In 2013, OPEC crude oil production was 30 million barrels per day on average, 0.9 million barrels per day less than the previous year, according to the U.S. Energy Information Agency. The agency estimates that OPEC crude oil production will continue to decline, allowing non-OPEC companies like the U.S. to become a larger exporter.
Experts say the U.S. is in a better position as Libya, which has the largest oil reserve in Africa, is still trying to recover its weakened supply.
OPEC expects global oil demand to rise by 1.1 million barrels per day, which is higher than usual growth. In fact, it’s increasing faster than the supply expansion, making some analysts believe that there will be an upward trend in crude oil prices.
“In the late fourth quarter, the demand really started taking off,” said Brian Milne, energy editor at Schneider Electric.
Crude oil demand in the West will expand “for the first time since 2010” by 92.5 million barrels per day in 2014, according to the International Energy Agency.
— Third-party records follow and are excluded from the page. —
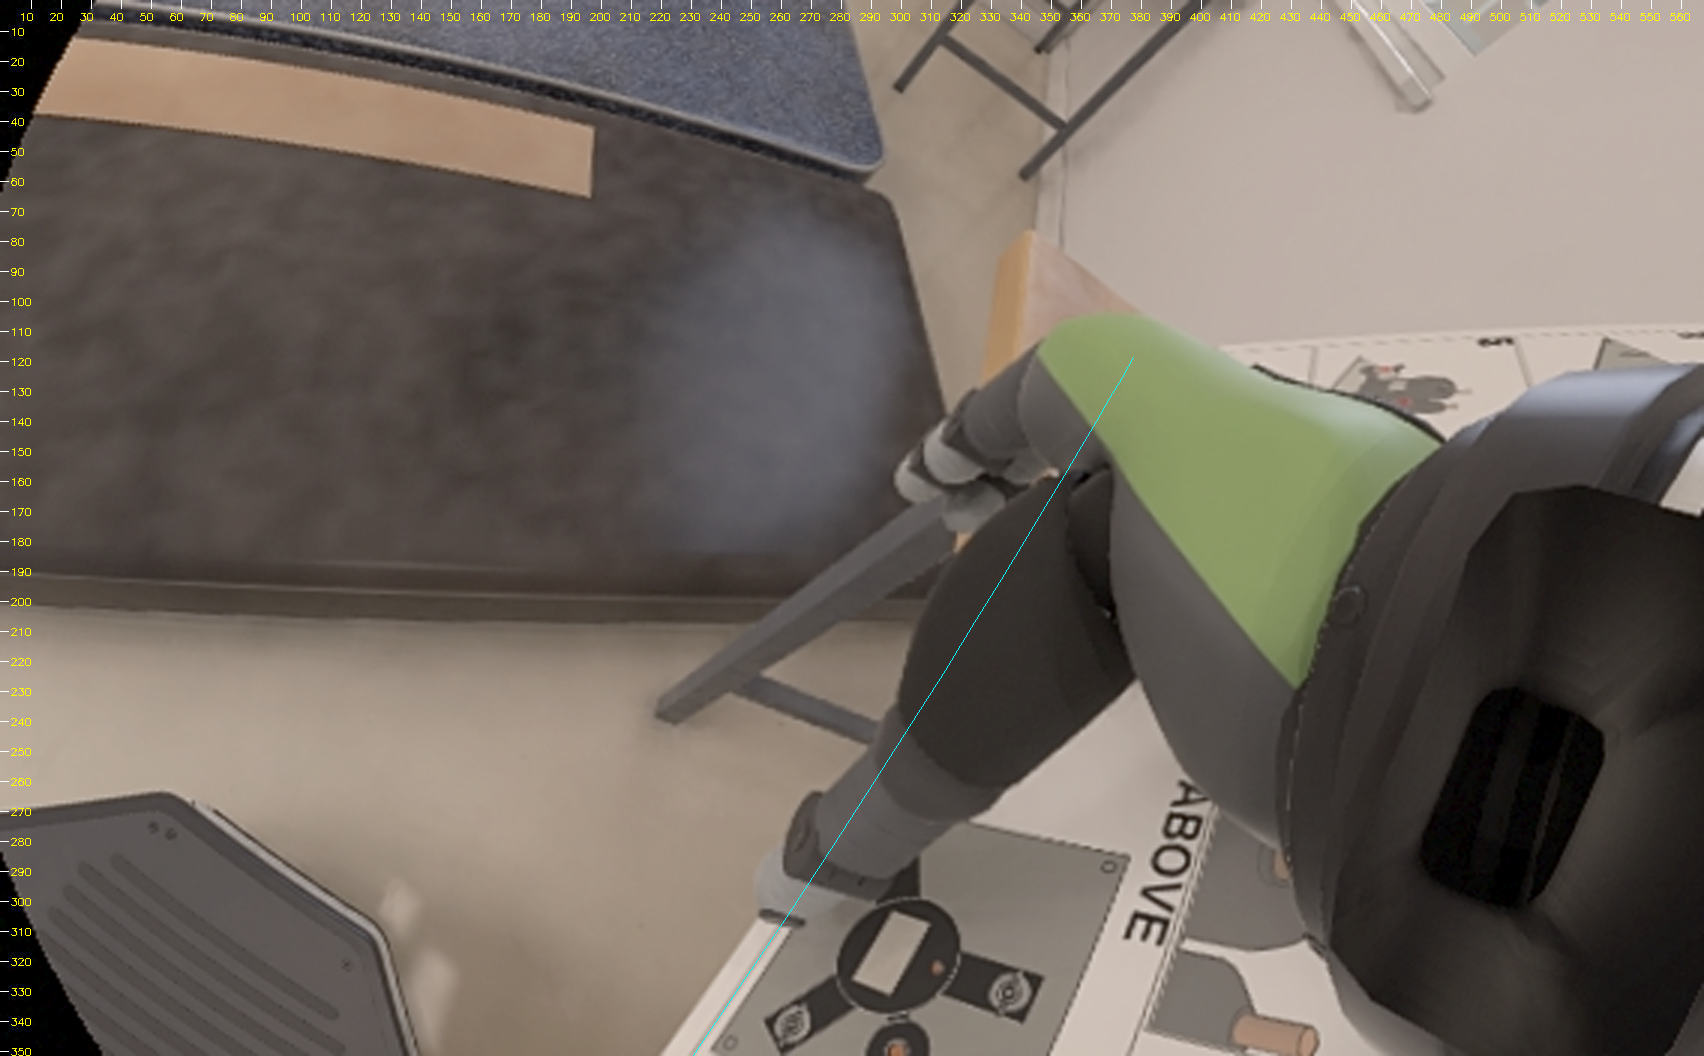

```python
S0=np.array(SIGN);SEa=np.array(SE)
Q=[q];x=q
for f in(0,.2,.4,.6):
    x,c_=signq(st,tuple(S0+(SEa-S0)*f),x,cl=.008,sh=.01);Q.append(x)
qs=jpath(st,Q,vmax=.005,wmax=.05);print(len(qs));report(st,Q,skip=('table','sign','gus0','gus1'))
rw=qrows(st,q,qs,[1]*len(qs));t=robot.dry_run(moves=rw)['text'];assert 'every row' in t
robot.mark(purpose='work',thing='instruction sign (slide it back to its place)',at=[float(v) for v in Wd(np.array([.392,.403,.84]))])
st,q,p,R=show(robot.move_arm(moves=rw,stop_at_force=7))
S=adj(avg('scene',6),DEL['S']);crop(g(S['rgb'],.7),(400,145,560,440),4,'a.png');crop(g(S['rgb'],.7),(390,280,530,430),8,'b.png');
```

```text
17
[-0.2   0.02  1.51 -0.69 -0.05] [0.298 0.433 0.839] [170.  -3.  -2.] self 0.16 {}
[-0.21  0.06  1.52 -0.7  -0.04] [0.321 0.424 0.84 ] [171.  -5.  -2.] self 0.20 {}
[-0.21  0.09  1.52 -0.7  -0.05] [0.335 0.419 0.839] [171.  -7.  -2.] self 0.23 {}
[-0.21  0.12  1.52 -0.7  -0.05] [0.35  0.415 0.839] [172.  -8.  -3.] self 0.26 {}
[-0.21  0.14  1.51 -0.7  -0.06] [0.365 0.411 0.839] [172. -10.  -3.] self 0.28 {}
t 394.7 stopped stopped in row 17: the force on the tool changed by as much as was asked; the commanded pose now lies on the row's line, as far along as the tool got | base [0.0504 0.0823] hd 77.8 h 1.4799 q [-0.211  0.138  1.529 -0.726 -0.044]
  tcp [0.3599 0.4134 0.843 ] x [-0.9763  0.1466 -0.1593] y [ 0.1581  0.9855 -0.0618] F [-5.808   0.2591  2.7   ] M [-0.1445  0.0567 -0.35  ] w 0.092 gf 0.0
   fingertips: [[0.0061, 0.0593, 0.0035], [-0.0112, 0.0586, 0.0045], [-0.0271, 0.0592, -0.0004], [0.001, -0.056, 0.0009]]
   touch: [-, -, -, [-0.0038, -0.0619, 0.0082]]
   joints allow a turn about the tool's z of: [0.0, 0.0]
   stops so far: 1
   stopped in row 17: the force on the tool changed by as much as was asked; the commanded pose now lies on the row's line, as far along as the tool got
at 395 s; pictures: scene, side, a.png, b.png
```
Still, there is a significant barrier the U.S. must overcome to become a major oil supplier.
After the 1975 oil crisis, the U.S. banned unprocessed oil exports to areas outside of North America. Because of that law, crude oil inventories will continue to rise, but not necessarily exports.
“I would expect a lengthy policy debate on the potential for exporting crude oil,” Trimble said.
There were 1.06 billion barrels of crude oil in U.S. inventories in the week ended Feb. 7, according to the U.S. Energy Information Administration petroleum report released earlier this month. That is a 1.0 percent decrease from 1.07 billion barrels a year ago.
Even if things go smoothly on the domestic front, there are international factors to consider, some experts say.
“Any major Middle Eastern crisis would see a major spike in prices,” said Oliver Sloup, director of managed futures at iitrader.com. “But, generally speaking, obviously, increased supply should keep a cap on prices.”